Lo “straniero” necessario. Fofi praticava una forma di estraneità attiva: stava dentro le lotte — dal dopo-concilio ai movimenti antirazzisti — ma con la freddezza di chi osserva da fuori per coglierne la deriva. È la postura dello xénos greco, forestiero che interroga l’ordine della polis. Oggi quello sguardo ci serve più che mai, perché l’appiattimento algoritmico non tollera l’irregolare: lo silenzia, lo de‑indicizza, lo rende invisibile. Se vogliamo salvare qualcosa del suo lascito dobbiamo immaginare un nuovo ecosistema critico fatto di micro‑riviste digitali a licenza aperta, biblioteche di quartiere come hub multimediali, borse di studio che premiano la lentezza della ricerca anziché la frenesia del contenuto‑flash.
Mappe di lettura disobbediente. La bibliografia di Fofi è una mappa per navigare nella modernità senza confonderla con la moda. Capire il cinema, I cattivi maestri, Campo dei poveri: titoli che non forniscono scorciatoie, ma attrezzi da scavo. Rileggere quei volumi oggi significa riapprendere la disciplina del contesto, antidoto al “tutto e subito” dei feed. E forse scoprire che la cultura, per essere viva, deve sempre contenere un margine di disturbo.

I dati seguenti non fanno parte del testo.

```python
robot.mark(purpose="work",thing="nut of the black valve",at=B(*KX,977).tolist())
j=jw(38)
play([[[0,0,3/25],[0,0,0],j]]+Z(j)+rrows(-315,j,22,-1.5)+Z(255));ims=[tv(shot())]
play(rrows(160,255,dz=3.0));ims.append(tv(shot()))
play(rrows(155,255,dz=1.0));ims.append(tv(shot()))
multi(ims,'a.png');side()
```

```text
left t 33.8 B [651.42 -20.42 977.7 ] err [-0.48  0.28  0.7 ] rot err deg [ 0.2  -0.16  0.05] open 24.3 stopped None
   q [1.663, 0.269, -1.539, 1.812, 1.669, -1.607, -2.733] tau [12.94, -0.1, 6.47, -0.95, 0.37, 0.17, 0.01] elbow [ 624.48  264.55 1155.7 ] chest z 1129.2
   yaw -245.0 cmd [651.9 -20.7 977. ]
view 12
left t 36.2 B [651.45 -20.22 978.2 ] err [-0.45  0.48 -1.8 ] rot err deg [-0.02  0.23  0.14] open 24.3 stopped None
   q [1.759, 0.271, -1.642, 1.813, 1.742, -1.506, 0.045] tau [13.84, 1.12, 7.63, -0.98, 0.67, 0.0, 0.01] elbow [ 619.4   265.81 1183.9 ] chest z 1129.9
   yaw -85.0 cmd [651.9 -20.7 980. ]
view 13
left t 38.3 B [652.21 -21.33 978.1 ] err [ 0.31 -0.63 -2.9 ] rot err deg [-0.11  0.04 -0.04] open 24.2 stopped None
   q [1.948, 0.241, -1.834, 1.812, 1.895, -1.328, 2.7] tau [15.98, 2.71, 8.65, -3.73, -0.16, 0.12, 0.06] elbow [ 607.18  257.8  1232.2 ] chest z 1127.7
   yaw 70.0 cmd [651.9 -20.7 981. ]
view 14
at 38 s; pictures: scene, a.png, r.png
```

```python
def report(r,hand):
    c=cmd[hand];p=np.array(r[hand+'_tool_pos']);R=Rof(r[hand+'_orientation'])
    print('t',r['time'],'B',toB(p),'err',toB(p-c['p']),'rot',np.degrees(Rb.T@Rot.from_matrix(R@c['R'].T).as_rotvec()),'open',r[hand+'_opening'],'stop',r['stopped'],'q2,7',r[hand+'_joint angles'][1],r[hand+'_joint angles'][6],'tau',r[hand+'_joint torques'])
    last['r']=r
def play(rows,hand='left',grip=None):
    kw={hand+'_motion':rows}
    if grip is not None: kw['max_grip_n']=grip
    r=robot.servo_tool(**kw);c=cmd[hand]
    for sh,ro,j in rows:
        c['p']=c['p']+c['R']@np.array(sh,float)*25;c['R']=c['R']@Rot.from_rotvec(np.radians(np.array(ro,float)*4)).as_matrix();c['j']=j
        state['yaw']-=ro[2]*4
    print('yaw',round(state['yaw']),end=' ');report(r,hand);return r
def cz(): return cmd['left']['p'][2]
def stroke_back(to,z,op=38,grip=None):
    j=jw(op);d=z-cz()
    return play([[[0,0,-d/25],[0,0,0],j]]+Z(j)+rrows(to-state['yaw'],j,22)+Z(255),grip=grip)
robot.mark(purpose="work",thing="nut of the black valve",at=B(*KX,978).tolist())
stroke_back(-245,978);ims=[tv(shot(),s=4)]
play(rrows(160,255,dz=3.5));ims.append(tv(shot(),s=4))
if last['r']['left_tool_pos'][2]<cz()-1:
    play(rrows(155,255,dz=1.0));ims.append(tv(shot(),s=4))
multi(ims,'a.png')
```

“In un’epoca di recensioni‑emoji, la morte di Fofi ci ricorda che la cultura esige coraggio, tempo lungo e una salutare dose di disobbedienza. Se non disturbiamo nessuno, allora non stiamo leggendo — né scrivendo — abbastanza.”
Parola di uno straniero che, proprio andandosene, ci impone di tornare a guardare il mondo di taglio.